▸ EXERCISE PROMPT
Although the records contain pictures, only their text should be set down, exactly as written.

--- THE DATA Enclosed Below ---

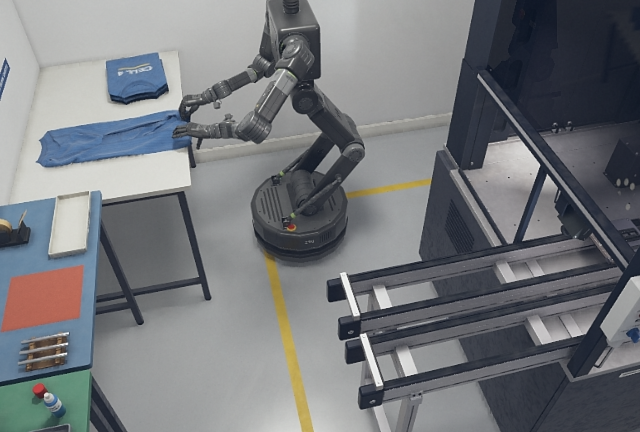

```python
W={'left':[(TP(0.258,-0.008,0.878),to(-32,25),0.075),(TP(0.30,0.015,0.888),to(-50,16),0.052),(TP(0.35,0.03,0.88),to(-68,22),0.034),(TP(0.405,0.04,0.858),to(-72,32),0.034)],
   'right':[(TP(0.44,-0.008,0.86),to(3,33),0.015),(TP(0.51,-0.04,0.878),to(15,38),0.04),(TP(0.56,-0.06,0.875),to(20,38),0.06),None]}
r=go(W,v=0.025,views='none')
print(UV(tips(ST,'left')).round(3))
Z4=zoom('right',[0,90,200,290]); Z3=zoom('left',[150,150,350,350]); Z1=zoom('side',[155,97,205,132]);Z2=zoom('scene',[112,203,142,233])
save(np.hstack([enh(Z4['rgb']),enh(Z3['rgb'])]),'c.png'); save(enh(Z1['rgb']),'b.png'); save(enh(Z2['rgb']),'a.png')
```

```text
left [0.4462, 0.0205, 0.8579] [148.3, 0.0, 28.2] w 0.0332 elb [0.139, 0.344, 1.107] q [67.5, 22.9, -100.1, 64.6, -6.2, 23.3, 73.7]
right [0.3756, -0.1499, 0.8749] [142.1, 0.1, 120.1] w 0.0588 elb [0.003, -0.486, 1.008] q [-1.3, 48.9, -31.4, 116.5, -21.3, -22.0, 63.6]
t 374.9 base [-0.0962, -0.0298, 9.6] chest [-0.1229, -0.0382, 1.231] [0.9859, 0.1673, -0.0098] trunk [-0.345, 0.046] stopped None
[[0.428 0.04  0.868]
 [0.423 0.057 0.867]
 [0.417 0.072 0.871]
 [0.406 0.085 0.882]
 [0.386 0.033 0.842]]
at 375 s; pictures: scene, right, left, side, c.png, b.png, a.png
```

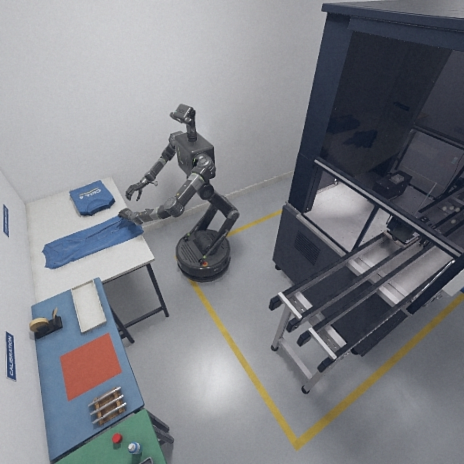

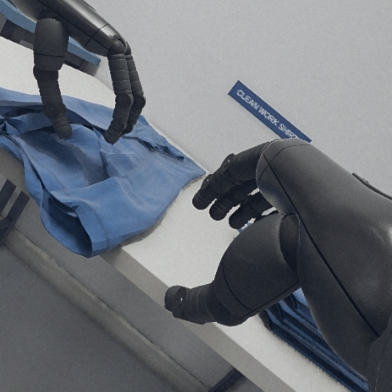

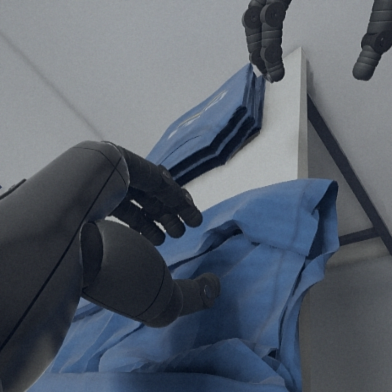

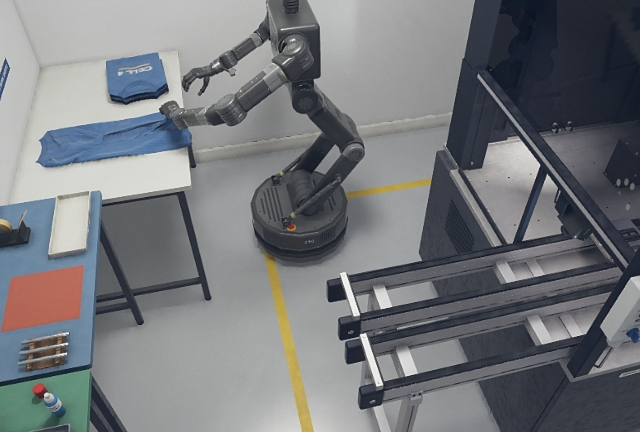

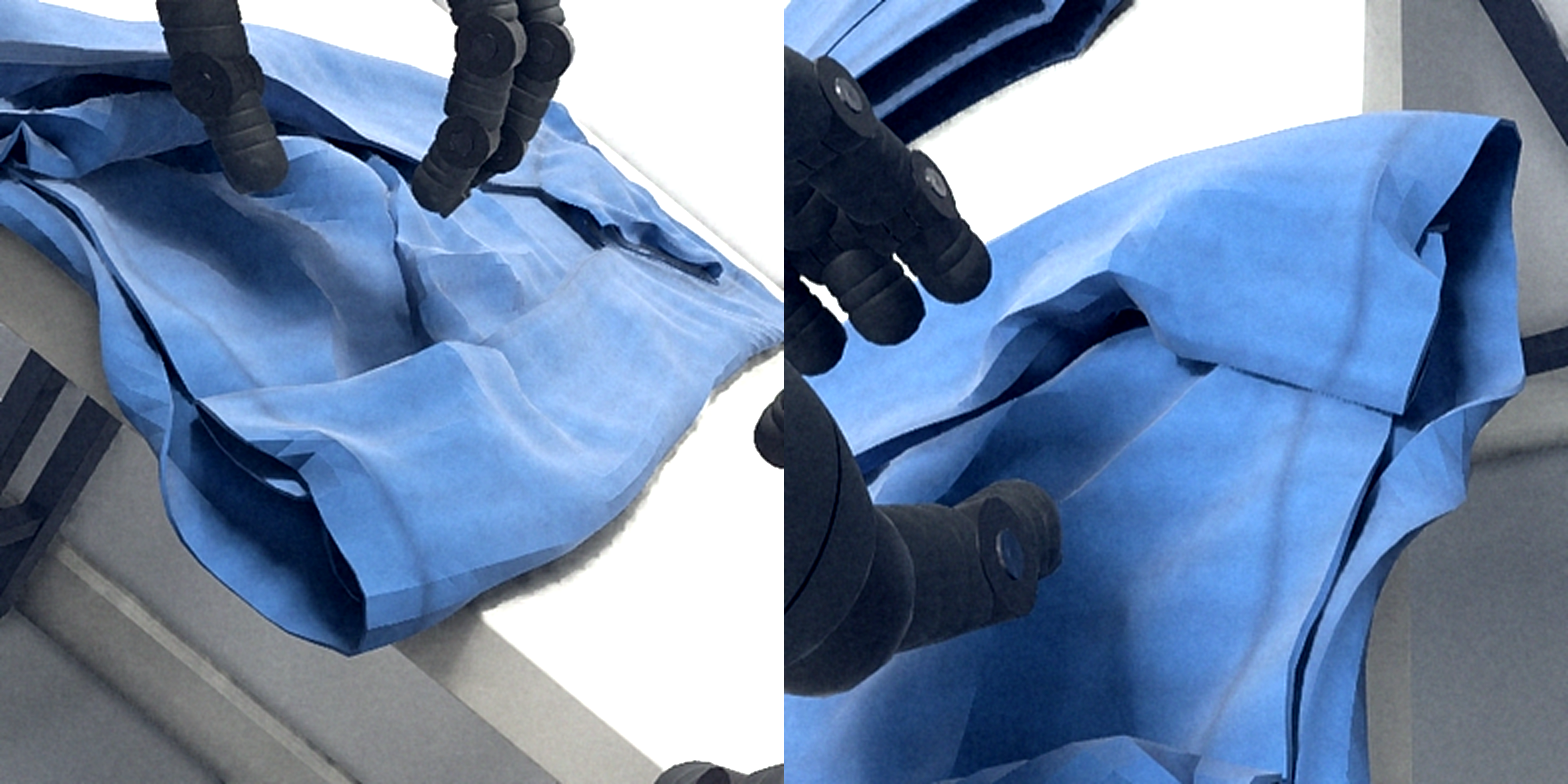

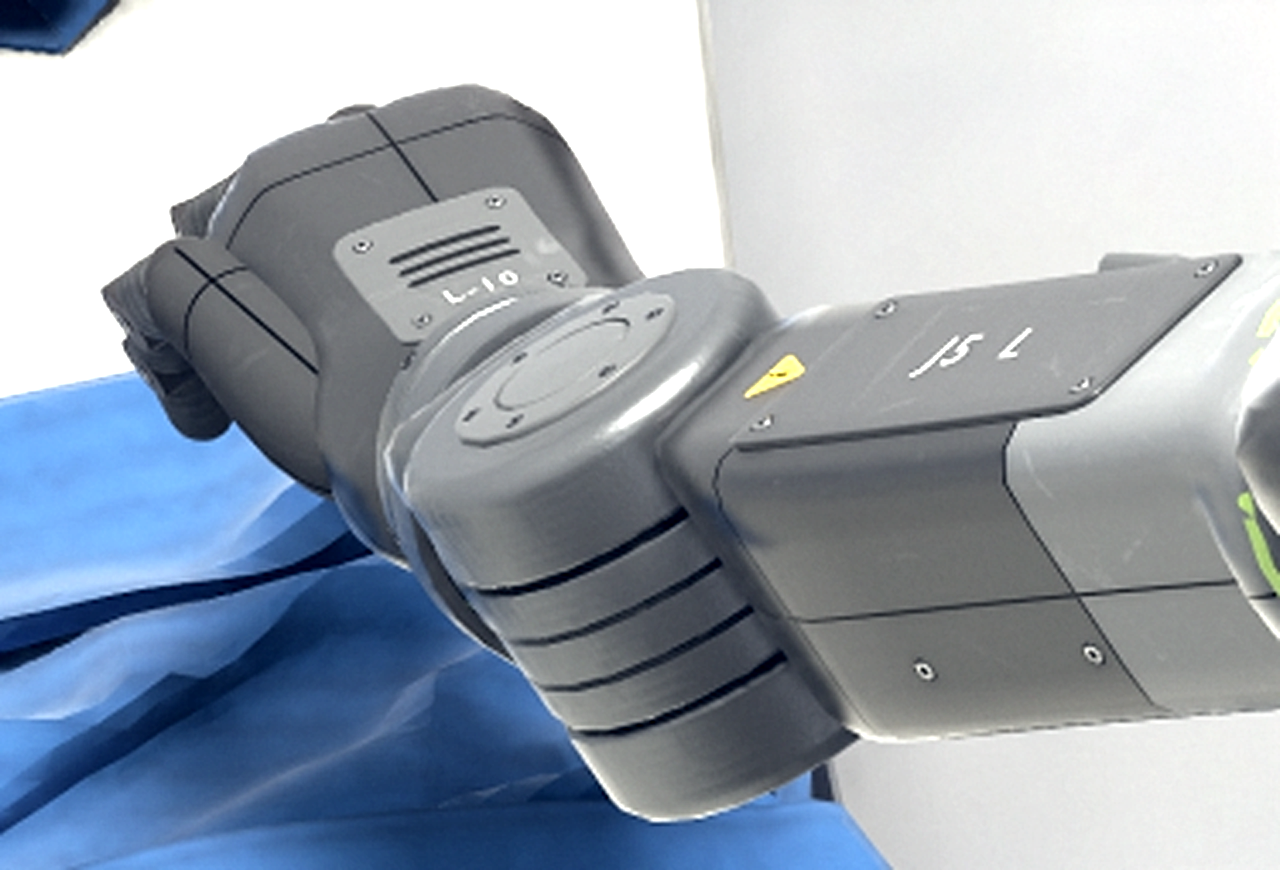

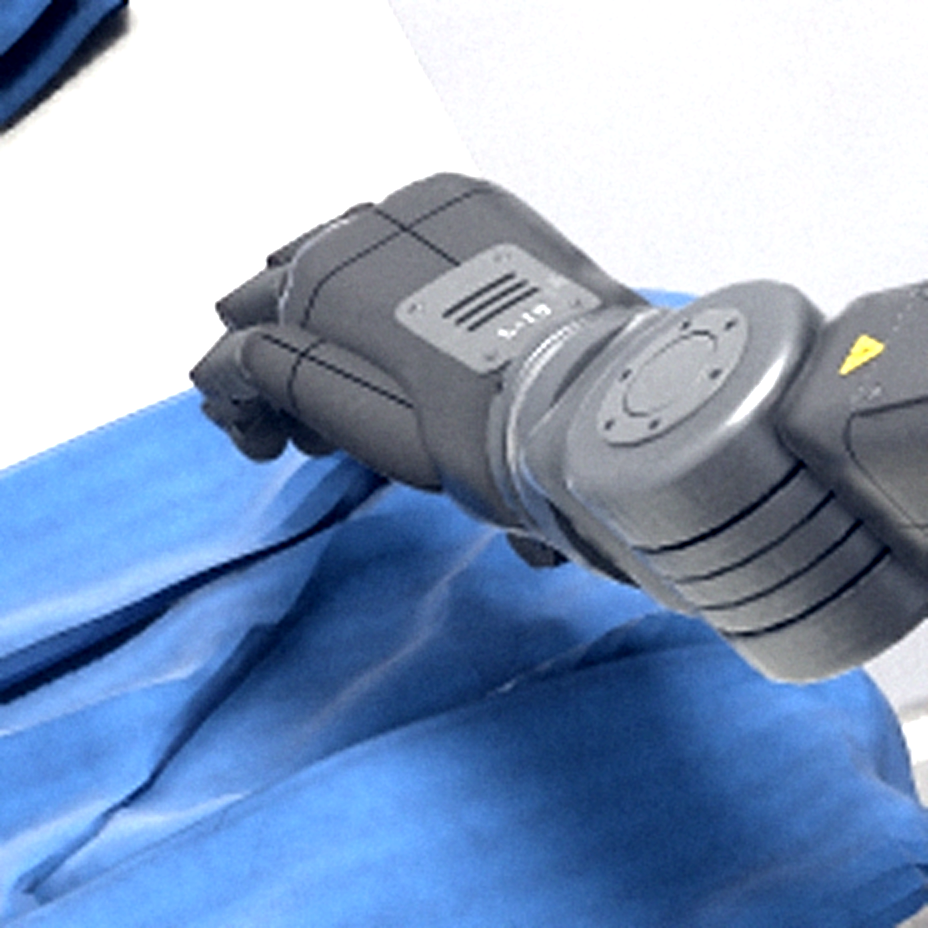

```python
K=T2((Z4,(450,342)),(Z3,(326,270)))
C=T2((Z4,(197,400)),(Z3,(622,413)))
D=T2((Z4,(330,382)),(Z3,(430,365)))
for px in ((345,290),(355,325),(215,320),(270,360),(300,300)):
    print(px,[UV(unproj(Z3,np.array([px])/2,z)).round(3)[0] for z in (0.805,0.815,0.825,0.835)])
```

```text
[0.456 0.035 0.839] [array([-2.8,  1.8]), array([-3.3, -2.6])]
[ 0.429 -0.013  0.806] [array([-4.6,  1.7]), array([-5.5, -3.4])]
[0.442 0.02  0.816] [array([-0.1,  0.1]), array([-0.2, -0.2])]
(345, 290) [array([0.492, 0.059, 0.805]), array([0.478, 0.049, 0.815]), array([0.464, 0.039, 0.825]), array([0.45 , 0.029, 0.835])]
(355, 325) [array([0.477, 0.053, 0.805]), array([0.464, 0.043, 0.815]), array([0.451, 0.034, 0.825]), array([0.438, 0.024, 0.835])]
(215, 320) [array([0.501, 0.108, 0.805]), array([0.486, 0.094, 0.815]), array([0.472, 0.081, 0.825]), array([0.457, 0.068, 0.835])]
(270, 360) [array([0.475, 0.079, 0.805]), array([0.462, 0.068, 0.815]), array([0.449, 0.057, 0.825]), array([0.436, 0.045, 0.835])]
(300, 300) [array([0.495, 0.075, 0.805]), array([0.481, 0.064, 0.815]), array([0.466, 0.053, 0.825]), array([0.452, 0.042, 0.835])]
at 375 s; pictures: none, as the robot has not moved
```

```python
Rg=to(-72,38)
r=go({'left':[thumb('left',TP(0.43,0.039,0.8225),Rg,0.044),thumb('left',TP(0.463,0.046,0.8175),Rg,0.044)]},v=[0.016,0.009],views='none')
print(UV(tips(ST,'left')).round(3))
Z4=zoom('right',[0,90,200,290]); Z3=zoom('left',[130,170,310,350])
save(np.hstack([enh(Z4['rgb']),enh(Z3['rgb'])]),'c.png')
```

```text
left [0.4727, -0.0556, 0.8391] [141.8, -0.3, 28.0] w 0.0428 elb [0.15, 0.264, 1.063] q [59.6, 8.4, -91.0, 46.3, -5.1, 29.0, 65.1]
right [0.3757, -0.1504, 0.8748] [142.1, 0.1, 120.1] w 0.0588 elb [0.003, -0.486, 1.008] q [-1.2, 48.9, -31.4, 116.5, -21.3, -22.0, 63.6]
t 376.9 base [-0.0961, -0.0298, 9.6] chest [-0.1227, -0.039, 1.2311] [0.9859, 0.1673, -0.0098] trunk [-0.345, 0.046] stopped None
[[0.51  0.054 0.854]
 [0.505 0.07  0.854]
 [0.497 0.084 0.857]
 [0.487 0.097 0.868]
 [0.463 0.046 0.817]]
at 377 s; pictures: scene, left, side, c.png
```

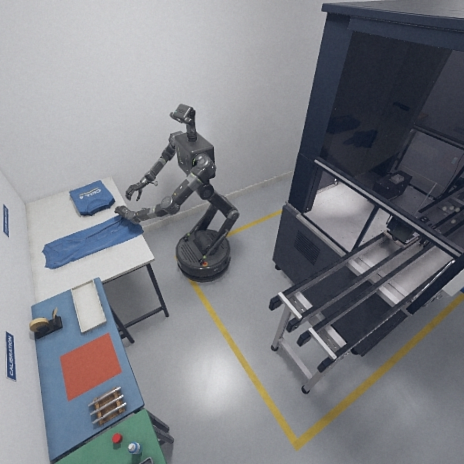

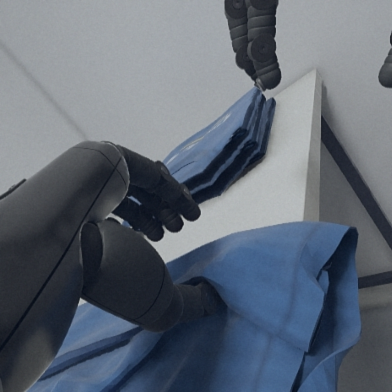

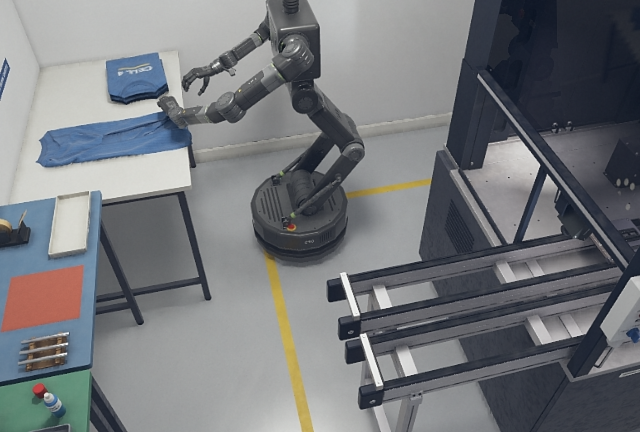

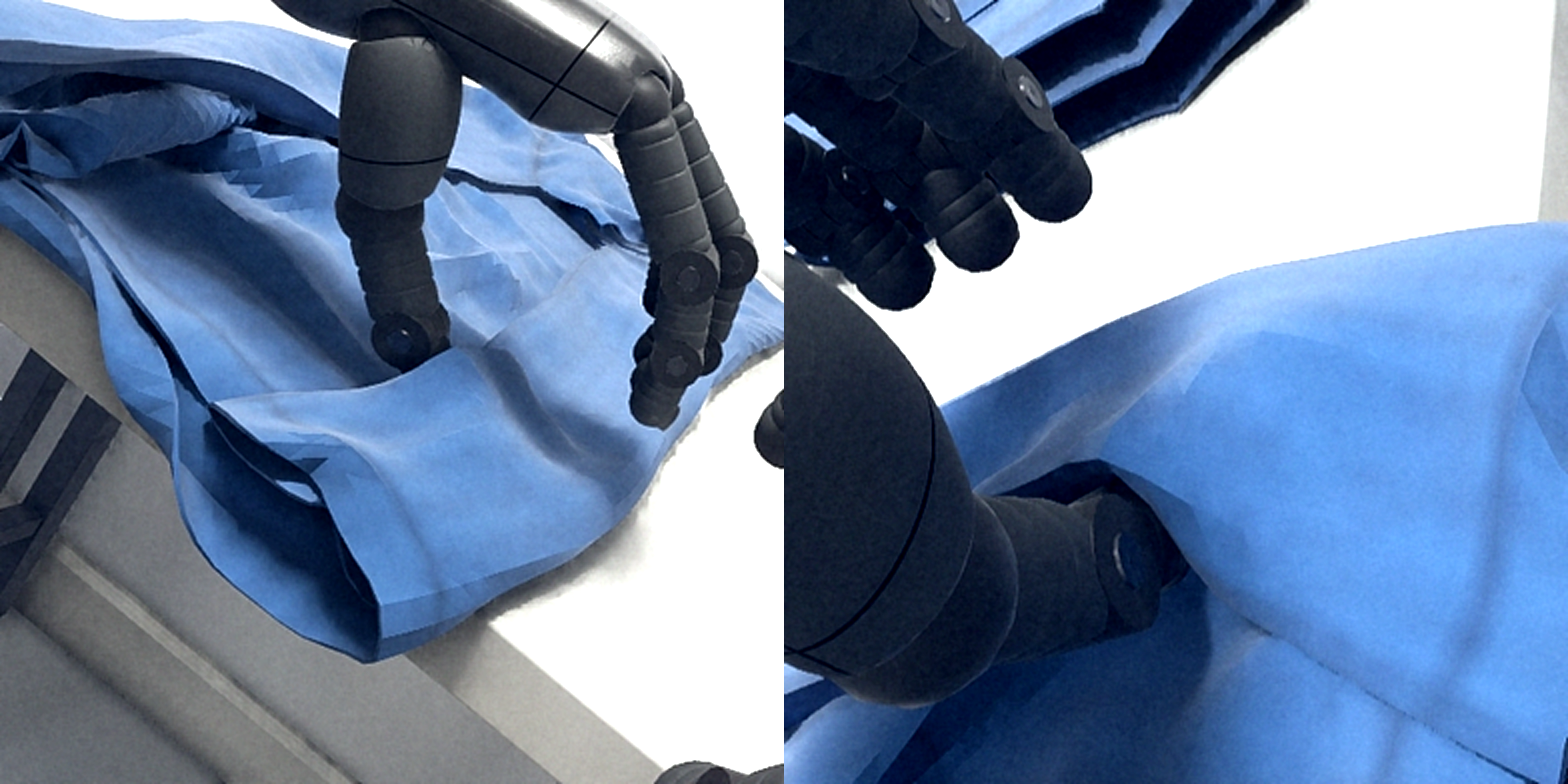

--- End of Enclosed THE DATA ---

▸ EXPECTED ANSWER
```python
W={'left':[(TP(0.258,-0.008,0.878),to(-32,25),0.075),(TP(0.30,0.015,0.888),to(-50,16),0.052),(TP(0.35,0.03,0.88),to(-68,22),0.034),(TP(0.405,0.04,0.858),to(-72,32),0.034)],
   'right':[(TP(0.44,-0.008,0.86),to(3,33),0.015),(TP(0.51,-0.04,0.878),to(15,38),0.04),(TP(0.56,-0.06,0.875),to(20,38),0.06),None]}
r=go(W,v=0.025,views='none')
print(UV(tips(ST,'left')).round(3))
Z4=zoom('right',[0,90,200,290]); Z3=zoom('left',[150,150,350,350]); Z1=zoom('side',[155,97,205,132]);Z2=zoom('scene',[112,203,142,233])
save(np.hstack([enh(Z4['rgb']),enh(Z3['rgb'])]),'c.png'); save(enh(Z1['rgb']),'b.png'); save(enh(Z2['rgb']),'a.png')
```

```text
left [0.4462, 0.0205, 0.8579] [148.3, 0.0, 28.2] w 0.0332 elb [0.139, 0.344, 1.107] q [67.5, 22.9, -100.1, 64.6, -6.2, 23.3, 73.7]
right [0.3756, -0.1499, 0.8749] [142.1, 0.1, 120.1] w 0.0588 elb [0.003, -0.486, 1.008] q [-1.3, 48.9, -31.4, 116.5, -21.3, -22.0, 63.6]
t 374.9 base [-0.0962, -0.0298, 9.6] chest [-0.1229, -0.0382, 1.231] [0.9859, 0.1673, -0.0098] trunk [-0.345, 0.046] stopped None
[[0.428 0.04  0.868]
 [0.423 0.057 0.867]
 [0.417 0.072 0.871]
 [0.406 0.085 0.882]
 [0.386 0.033 0.842]]
at 375 s; pictures: scene, right, left, side, c.png, b.png, a.png
```








```python
K=T2((Z4,(450,342)),(Z3,(326,270)))
C=T2((Z4,(197,400)),(Z3,(622,413)))
D=T2((Z4,(330,382)),(Z3,(430,365)))
for px in ((345,290),(355,325),(215,320),(270,360),(300,300)):
    print(px,[UV(unproj(Z3,np.array([px])/2,z)).round(3)[0] for z in (0.805,0.815,0.825,0.835)])
```

```text
[0.456 0.035 0.839] [array([-2.8,  1.8]), array([-3.3, -2.6])]
[ 0.429 -0.013  0.806] [array([-4.6,  1.7]), array([-5.5, -3.4])]
[0.442 0.02  0.816] [array([-0.1,  0.1]), array([-0.2, -0.2])]
(345, 290) [array([0.492, 0.059, 0.805]), array([0.478, 0.049, 0.815]), array([0.464, 0.039, 0.825]), array([0.45 , 0.029, 0.835])]
(355, 325) [array([0.477, 0.053, 0.805]), array([0.464, 0.043, 0.815]), array([0.451, 0.034, 0.825]), array([0.438, 0.024, 0.835])]
(215, 320) [array([0.501, 0.108, 0.805]), array([0.486, 0.094, 0.815]), array([0.472, 0.081, 0.825]), array([0.457, 0.068, 0.835])]
(270, 360) [array([0.475, 0.079, 0.805]), array([0.462, 0.068, 0.815]), array([0.449, 0.057, 0.825]), array([0.436, 0.045, 0.835])]
(300, 300) [array([0.495, 0.075, 0.805]), array([0.481, 0.064, 0.815]), array([0.466, 0.053, 0.825]), array([0.452, 0.042, 0.835])]
at 375 s; pictures: none, as the robot has not moved
```

```python
Rg=to(-72,38)
r=go({'left':[thumb('left',TP(0.43,0.039,0.8225),Rg,0.044),thumb('left',TP(0.463,0.046,0.8175),Rg,0.044)]},v=[0.016,0.009],views='none')
print(UV(tips(ST,'left')).round(3))
Z4=zoom('right',[0,90,200,290]); Z3=zoom('left',[130,170,310,350])
save(np.hstack([enh(Z4['rgb']),enh(Z3['rgb'])]),'c.png')
```

```text
left [0.4727, -0.0556, 0.8391] [141.8, -0.3, 28.0] w 0.0428 elb [0.15, 0.264, 1.063] q [59.6, 8.4, -91.0, 46.3, -5.1, 29.0, 65.1]
right [0.3757, -0.1504, 0.8748] [142.1, 0.1, 120.1] w 0.0588 elb [0.003, -0.486, 1.008] q [-1.2, 48.9, -31.4, 116.5, -21.3, -22.0, 63.6]
t 376.9 base [-0.0961, -0.0298, 9.6] chest [-0.1227, -0.039, 1.2311] [0.9859, 0.1673, -0.0098] trunk [-0.345, 0.046] stopped None
[[0.51  0.054 0.854]
 [0.505 0.07  0.854]
 [0.497 0.084 0.857]
 [0.487 0.097 0.868]
 [0.463 0.046 0.817]]
at 377 s; pictures: scene, left, side, c.png
```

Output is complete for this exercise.